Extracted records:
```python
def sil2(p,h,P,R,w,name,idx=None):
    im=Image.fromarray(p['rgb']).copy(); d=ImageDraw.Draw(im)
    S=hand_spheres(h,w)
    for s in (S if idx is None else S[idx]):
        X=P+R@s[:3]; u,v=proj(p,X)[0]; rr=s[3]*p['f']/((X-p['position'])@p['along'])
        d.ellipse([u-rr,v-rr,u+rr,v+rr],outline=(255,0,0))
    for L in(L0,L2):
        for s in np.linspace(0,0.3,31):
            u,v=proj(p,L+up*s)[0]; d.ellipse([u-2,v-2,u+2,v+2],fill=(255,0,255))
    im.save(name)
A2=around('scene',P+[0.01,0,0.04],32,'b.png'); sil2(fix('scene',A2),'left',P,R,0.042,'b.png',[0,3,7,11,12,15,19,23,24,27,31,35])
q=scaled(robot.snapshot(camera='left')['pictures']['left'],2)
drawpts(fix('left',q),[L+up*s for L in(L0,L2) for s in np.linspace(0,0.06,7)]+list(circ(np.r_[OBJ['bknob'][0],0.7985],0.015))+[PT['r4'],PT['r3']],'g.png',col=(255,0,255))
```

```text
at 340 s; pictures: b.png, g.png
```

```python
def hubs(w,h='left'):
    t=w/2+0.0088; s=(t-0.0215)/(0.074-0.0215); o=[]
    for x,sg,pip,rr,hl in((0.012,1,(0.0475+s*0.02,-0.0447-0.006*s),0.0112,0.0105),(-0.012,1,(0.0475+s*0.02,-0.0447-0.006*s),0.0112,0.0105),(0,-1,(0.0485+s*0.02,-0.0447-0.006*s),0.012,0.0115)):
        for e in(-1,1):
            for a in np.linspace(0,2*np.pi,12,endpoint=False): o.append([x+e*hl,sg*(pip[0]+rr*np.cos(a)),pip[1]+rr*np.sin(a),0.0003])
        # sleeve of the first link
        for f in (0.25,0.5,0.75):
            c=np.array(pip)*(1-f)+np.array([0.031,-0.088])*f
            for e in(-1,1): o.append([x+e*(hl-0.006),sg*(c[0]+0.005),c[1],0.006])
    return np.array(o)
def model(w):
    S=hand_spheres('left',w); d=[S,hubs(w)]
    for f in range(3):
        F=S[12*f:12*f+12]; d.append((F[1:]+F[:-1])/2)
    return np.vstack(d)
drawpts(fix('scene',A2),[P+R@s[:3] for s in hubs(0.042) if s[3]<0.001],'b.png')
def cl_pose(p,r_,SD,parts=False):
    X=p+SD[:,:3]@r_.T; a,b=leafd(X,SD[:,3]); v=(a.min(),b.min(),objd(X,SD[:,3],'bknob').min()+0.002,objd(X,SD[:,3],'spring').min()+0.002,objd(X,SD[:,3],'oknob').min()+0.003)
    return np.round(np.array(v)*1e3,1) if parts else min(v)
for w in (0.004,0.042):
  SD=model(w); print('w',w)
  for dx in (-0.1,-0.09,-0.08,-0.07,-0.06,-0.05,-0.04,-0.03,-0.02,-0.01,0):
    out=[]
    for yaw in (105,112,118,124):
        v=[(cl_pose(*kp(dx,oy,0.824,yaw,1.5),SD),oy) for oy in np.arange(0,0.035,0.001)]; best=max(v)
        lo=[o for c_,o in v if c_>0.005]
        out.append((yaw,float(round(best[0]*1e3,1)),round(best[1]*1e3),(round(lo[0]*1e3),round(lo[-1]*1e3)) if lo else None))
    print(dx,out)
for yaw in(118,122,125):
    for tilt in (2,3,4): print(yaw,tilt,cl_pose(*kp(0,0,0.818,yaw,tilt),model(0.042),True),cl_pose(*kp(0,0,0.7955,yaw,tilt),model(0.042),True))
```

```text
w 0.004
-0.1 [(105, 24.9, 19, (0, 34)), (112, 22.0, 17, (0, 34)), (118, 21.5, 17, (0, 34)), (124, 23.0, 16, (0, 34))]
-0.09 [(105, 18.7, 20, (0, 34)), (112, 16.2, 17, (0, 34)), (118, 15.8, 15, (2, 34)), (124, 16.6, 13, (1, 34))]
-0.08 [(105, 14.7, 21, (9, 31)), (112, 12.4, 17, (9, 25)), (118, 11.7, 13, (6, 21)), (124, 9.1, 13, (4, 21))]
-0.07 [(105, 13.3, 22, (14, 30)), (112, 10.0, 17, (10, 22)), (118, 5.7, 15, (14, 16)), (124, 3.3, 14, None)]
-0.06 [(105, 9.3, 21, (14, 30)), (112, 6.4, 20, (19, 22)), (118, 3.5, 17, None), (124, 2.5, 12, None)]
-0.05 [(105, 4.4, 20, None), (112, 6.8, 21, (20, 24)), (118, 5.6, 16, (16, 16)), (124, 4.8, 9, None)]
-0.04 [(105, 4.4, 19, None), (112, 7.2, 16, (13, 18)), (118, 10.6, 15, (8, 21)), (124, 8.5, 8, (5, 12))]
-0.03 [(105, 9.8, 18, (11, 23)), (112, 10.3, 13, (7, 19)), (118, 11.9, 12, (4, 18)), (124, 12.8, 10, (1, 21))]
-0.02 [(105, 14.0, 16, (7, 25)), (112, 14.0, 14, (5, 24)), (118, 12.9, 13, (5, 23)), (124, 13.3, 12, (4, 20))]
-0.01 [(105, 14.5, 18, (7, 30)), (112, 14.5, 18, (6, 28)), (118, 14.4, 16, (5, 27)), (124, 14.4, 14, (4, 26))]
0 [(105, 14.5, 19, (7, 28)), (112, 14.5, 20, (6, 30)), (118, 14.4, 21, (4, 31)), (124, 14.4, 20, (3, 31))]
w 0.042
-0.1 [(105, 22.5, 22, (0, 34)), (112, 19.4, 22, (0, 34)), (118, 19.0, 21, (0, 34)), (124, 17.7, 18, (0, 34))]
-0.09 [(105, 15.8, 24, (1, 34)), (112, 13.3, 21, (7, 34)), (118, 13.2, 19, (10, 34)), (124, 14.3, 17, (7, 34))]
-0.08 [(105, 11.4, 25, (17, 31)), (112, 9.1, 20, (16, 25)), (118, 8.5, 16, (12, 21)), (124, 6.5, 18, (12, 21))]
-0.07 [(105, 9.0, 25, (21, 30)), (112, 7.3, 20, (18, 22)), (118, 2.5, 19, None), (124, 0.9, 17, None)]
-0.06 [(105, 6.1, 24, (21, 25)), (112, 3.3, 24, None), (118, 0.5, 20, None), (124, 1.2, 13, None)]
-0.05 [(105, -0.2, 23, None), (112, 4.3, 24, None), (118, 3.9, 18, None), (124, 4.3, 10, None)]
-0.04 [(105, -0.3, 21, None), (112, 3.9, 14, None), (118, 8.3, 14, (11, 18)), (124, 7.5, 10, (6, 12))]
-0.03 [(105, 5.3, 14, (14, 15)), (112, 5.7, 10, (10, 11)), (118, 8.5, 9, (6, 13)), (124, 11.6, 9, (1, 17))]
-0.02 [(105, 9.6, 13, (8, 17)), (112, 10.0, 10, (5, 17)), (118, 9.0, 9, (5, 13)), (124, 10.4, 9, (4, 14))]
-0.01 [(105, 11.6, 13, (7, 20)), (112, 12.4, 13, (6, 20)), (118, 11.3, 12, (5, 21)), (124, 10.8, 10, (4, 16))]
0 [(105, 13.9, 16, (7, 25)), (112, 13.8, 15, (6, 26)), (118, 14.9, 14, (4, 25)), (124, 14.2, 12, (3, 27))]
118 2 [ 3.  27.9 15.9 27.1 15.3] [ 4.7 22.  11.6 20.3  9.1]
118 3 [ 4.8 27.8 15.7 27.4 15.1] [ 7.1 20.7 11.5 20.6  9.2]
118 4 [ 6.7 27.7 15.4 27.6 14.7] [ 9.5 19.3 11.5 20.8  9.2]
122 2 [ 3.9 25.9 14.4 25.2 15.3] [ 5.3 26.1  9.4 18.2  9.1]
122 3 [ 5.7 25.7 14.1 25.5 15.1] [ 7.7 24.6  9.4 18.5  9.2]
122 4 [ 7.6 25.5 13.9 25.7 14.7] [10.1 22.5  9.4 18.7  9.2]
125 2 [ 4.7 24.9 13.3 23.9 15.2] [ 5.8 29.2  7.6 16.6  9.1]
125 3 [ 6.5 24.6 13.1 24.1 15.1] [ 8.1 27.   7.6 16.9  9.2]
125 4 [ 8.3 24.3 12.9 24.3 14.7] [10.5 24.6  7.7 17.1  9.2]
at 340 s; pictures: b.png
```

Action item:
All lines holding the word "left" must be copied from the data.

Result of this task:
A2=around('scene',P+[0.01,0,0.04],32,'b.png'); sil2(fix('scene',A2),'left',P,R,0.042,'b.png',[0,3,7,11,12,15,19,23,24,27,31,35])
q=scaled(robot.snapshot(camera='left')['pictures']['left'],2)
drawpts(fix('left',q),[L+up*s for L in(L0,L2) for s in np.linspace(0,0.06,7)]+list(circ(np.r_[OBJ['bknob'][0],0.7985],0.015))+[PT['r4'],PT['r3']],'g.png',col=(255,0,255))
def hubs(w,h='left'):
    S=hand_spheres('left',w); d=[S,hubs(w)]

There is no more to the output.